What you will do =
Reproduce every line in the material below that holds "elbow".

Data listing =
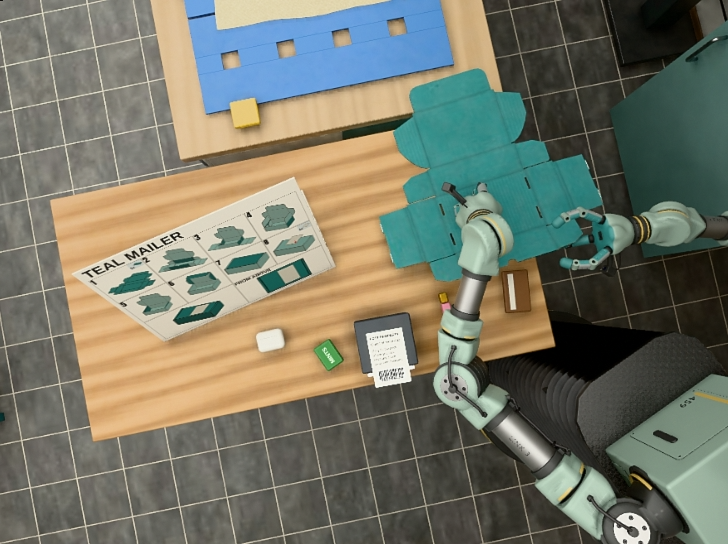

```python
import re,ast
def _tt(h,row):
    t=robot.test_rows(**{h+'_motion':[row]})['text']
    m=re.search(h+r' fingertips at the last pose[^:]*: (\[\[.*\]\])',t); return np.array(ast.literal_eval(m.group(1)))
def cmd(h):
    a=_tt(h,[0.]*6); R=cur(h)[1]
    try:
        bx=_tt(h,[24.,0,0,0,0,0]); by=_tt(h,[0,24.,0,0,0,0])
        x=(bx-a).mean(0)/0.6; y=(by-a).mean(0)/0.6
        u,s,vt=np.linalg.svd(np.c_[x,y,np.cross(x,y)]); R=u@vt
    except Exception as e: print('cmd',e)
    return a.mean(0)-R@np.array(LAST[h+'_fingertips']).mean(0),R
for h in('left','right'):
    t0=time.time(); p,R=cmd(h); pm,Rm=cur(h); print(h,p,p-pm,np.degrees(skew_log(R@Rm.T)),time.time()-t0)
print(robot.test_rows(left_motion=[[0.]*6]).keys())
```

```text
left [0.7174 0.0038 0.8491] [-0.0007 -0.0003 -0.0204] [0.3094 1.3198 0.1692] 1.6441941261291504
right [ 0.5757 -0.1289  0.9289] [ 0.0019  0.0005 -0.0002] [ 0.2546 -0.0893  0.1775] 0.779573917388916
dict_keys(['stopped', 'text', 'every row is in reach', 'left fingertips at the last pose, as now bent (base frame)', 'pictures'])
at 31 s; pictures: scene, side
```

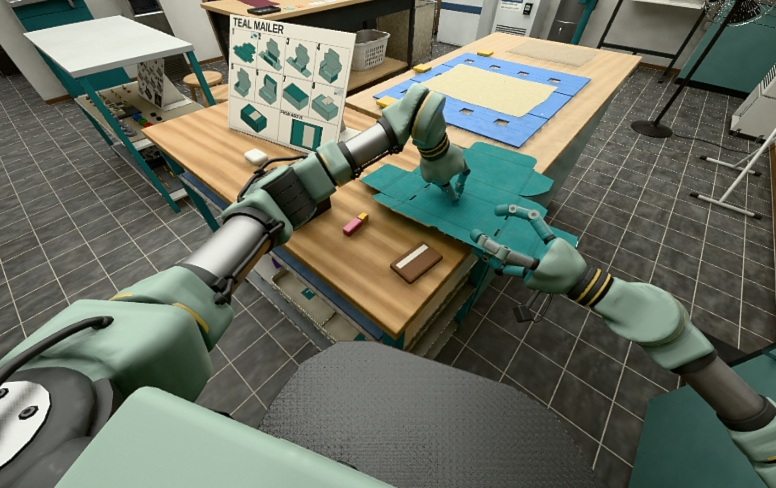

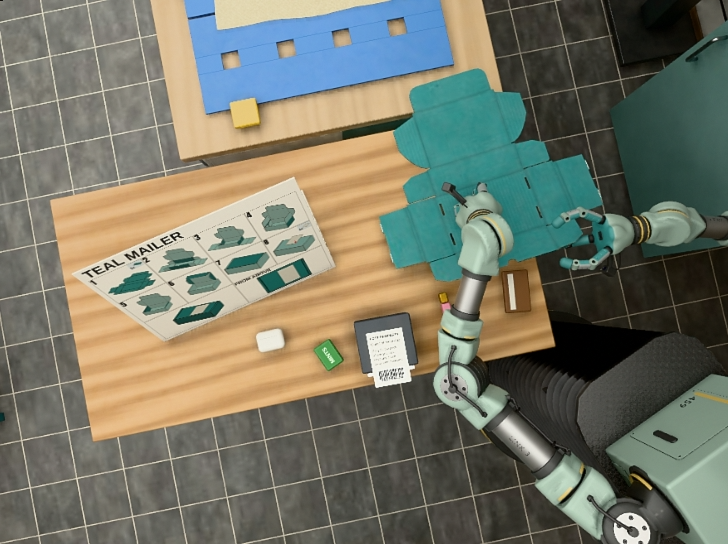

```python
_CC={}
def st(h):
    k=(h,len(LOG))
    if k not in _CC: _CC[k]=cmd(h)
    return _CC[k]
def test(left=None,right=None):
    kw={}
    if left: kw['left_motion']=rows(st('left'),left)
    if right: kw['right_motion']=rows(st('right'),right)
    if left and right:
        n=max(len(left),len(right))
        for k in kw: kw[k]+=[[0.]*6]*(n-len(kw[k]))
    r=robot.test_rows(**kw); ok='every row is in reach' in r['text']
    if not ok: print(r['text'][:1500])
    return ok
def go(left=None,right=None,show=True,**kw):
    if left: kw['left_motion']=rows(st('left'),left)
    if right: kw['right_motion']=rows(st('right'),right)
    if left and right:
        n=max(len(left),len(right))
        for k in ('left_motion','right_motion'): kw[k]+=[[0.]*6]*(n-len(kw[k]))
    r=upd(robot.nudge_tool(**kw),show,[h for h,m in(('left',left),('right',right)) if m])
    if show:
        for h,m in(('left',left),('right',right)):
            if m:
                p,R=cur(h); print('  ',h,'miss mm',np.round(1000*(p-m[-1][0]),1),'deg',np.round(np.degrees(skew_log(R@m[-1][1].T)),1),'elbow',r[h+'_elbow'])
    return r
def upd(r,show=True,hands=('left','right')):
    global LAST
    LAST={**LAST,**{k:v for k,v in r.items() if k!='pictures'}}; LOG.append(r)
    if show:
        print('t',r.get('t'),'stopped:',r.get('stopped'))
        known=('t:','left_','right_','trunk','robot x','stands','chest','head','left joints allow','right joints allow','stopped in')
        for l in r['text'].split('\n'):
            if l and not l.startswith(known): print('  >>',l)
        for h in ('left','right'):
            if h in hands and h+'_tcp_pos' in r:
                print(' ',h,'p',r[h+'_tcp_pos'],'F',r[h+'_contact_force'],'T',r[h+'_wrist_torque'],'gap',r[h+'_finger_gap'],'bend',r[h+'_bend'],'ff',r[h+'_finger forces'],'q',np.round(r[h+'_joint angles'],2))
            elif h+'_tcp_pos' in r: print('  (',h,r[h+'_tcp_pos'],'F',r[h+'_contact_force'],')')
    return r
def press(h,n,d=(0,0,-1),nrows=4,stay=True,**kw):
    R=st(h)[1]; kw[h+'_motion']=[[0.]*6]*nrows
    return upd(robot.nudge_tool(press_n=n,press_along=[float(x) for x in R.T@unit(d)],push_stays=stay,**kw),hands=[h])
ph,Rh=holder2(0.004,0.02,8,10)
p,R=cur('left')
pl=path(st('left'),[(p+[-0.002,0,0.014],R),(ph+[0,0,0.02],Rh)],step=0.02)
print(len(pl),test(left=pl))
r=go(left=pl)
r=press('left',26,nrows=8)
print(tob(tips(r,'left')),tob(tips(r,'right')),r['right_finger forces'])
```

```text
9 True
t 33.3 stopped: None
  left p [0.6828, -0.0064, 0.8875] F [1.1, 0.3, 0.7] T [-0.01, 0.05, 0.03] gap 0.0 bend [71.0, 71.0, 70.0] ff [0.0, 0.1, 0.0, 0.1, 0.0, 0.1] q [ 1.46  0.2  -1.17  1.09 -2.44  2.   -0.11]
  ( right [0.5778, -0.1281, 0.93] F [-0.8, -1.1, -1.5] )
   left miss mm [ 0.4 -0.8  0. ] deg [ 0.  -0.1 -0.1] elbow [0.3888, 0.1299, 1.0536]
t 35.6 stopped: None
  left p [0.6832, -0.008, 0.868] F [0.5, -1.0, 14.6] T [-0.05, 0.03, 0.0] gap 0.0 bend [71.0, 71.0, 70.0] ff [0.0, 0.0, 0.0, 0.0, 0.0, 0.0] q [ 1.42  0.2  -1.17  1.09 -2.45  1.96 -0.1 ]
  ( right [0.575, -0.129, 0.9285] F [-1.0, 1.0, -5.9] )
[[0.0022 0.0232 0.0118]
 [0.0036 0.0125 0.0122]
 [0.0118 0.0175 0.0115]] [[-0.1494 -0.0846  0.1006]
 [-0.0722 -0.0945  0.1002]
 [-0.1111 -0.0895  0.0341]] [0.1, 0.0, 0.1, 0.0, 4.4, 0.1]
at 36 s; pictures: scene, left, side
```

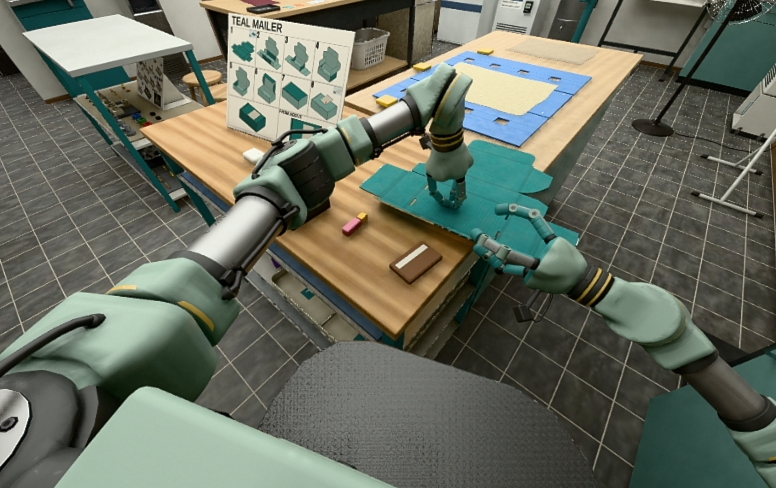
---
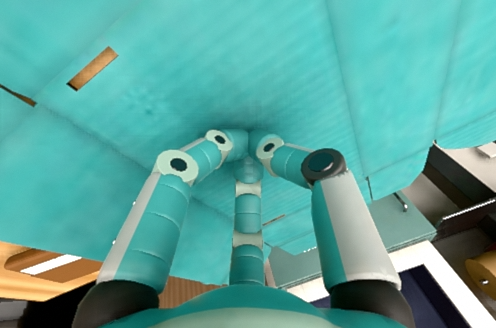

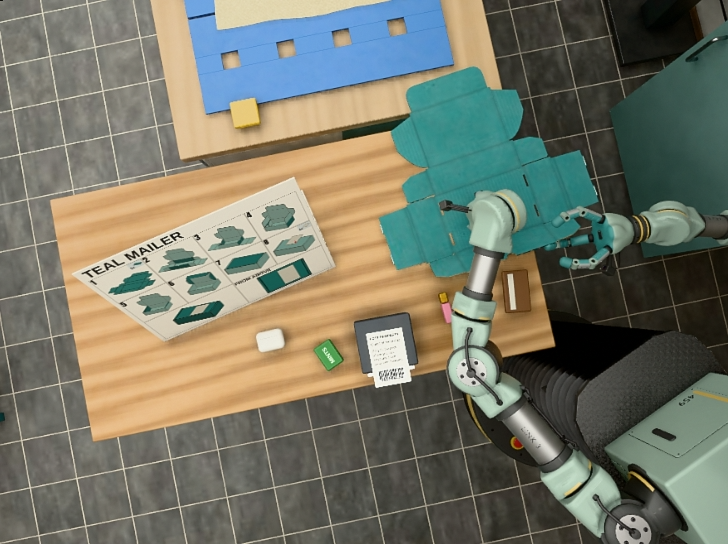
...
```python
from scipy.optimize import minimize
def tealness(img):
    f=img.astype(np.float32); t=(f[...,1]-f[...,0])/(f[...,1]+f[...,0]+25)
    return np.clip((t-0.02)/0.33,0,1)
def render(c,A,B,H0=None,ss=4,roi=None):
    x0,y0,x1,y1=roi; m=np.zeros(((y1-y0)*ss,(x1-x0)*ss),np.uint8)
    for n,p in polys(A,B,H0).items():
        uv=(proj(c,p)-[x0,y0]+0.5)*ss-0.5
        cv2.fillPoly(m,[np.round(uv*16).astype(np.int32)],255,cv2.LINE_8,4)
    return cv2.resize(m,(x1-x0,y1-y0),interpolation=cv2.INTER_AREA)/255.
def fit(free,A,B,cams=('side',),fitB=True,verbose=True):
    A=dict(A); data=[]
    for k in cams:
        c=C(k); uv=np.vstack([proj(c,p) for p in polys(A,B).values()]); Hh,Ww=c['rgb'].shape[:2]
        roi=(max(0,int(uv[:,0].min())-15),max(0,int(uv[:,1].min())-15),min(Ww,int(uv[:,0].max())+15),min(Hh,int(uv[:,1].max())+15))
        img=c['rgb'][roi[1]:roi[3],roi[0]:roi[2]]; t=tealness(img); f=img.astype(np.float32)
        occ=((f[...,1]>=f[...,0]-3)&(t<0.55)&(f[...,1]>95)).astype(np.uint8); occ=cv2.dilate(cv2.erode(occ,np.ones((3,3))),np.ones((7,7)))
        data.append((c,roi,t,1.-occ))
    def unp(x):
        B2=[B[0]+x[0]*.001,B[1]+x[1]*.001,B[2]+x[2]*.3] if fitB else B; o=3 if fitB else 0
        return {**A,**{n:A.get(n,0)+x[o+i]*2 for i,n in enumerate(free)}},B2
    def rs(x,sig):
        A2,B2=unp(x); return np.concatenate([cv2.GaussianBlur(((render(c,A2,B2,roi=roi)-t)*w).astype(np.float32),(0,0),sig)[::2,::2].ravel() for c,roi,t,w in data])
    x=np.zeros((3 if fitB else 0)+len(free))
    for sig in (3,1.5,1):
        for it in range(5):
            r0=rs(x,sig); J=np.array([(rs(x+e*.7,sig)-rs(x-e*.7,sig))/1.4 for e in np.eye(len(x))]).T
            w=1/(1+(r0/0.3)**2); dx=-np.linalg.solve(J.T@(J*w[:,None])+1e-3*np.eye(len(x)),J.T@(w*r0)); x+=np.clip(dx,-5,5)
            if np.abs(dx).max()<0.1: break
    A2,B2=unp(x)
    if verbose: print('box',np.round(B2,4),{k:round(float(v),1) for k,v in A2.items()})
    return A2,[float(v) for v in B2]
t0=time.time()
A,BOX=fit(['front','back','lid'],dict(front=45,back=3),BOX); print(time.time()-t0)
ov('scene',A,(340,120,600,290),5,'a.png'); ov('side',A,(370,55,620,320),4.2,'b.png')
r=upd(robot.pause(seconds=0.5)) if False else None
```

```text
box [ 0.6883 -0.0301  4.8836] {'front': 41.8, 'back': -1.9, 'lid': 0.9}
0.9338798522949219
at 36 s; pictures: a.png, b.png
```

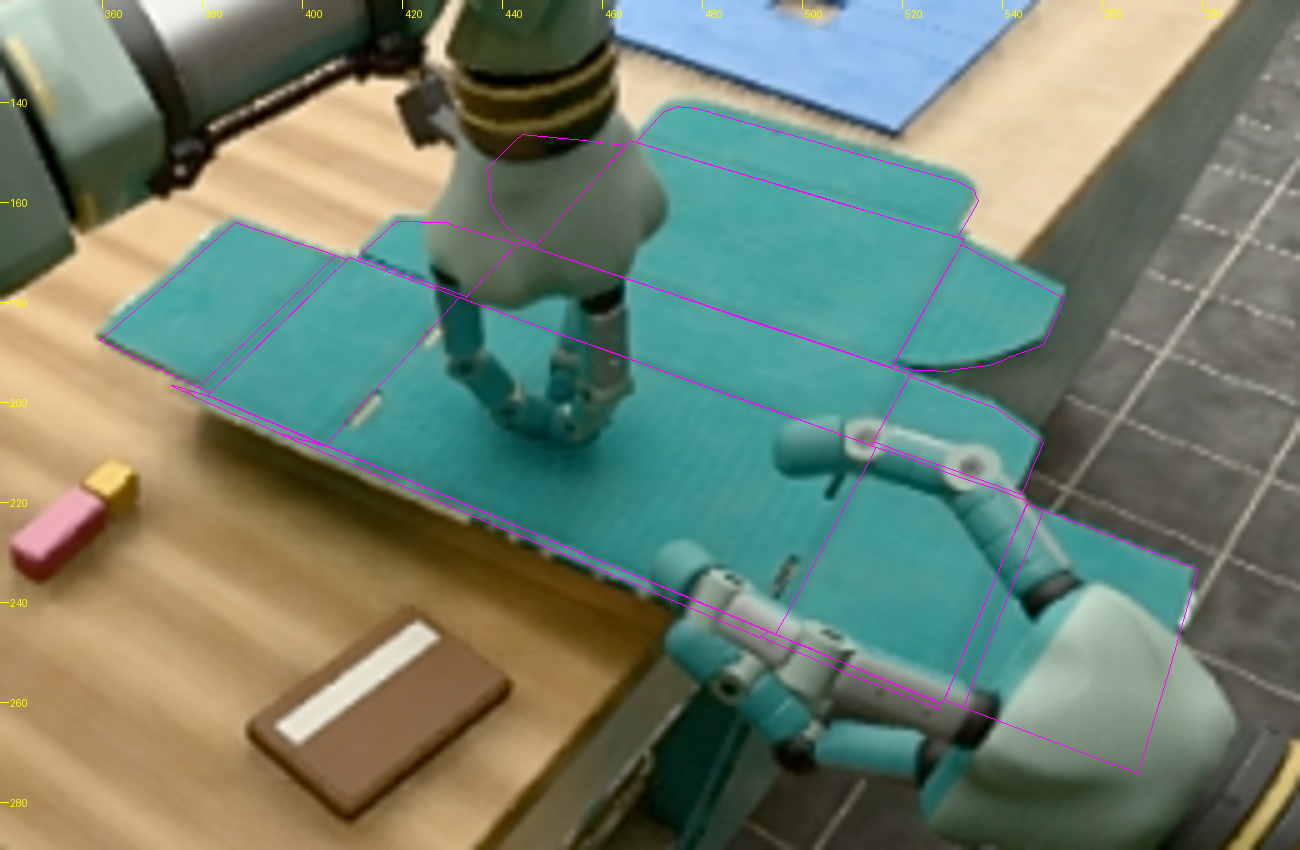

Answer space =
                p,R=cur(h); print('  ',h,'miss mm',np.round(1000*(p-m[-1][0]),1),'deg',np.round(np.degrees(skew_log(R@m[-1][1].T)),1),'elbow',r[h+'_elbow'])
   left miss mm [ 0.4 -0.8  0. ] deg [ 0.  -0.1 -0.1] elbow [0.3888, 0.1299, 1.0536]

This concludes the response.